Like most Armenians who followed the developments in Erebuni over the past two weeks, I am deeply passionate about the status of Armenia—our nation, as well as its inhabitants.
On July 17, an armed group calling themselves the “Sasna Tsrer,” primarily made up of Artsakh (Nagorno-Karabagh/NKR) war veterans, stormed the Armenian Police Yerevan City Patrol Regiment Building in the suburb of Erebuni, announcing the start of an “uprising.” They took officers as hostages, demanding immediate regime change with the resignation of President Serge Sarkisian and the release of “political prisoners,” especially the leader of the “Founding Parliament” movement, Jirair Sefilyan, himself an Artsakh war veteran.
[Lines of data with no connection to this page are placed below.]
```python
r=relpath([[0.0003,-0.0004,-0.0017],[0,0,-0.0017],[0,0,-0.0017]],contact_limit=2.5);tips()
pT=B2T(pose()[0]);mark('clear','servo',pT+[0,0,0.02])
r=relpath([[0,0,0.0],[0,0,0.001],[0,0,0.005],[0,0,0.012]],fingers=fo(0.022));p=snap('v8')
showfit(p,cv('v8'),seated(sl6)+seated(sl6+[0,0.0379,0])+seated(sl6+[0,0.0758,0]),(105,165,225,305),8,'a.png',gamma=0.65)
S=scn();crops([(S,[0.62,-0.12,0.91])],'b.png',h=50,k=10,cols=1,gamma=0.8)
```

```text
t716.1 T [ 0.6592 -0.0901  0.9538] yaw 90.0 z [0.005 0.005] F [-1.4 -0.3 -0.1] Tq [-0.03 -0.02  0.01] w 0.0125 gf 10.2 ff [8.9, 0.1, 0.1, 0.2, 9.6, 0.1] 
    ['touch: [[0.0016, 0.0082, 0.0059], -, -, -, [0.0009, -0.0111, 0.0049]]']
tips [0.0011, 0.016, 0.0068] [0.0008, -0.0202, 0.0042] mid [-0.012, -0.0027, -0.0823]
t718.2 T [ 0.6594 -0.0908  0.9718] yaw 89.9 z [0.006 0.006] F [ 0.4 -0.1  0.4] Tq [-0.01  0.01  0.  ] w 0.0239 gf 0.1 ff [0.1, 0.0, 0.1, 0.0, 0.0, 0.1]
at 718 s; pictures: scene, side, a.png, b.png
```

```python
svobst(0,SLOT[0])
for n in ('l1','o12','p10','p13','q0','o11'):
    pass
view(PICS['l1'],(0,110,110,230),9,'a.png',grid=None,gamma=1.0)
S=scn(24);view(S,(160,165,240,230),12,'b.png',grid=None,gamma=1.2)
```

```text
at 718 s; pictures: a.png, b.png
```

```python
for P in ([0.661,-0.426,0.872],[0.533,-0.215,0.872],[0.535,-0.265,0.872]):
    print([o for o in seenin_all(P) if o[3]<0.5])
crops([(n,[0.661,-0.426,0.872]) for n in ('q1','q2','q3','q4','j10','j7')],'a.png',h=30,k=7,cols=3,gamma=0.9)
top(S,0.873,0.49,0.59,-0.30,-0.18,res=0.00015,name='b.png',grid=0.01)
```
On July 31—after days of public anti-government protests, the releasing of all hostages in stages and several shootouts causing injuries on both sides and the death of two police officers—the remaining members of the Sasna Tsrer surrendered to police, stating they have “done their bit” and it was now up to the people to demand and bring about the necessary changes to Armenia.
During the two weeks of the Sasna Tsrer occupation, the Armenian Revolutionary Federation (ARF), which is currently in a de facto coalition with Sarkisian’s government, released an initial statement after several press appearances by leaders of the party announcing its position by declaring that there is another “way out” of Armenia’s troubles. They released a second statement condemning the heavy-handed approaches of the police. At the conclusion of the occupation, another statement was released by ARF Bureau member Armen Rustamyan, who called for “no retribution” against the Sasna Tsrer.
As an active member of this party who follows the ARF’s every decision under a microscope, I consider these statements—and the ARF’s position overall on the events relating to the Sasna Tsrer—to be the most responsible, and therefore, most correct. But, unfortunately, this position has also been the most misconstrued in this entire debate.
This is partially because the statements were likely read by most without taking into context the activities of the ARF over the past year in Armenian politics. This could be because the aforementioned “context” was never quite understood—I accept that the ARF position on politics in Armenia is not as populist as storming a Police headquarters and demanding the resignation of an unpopular president.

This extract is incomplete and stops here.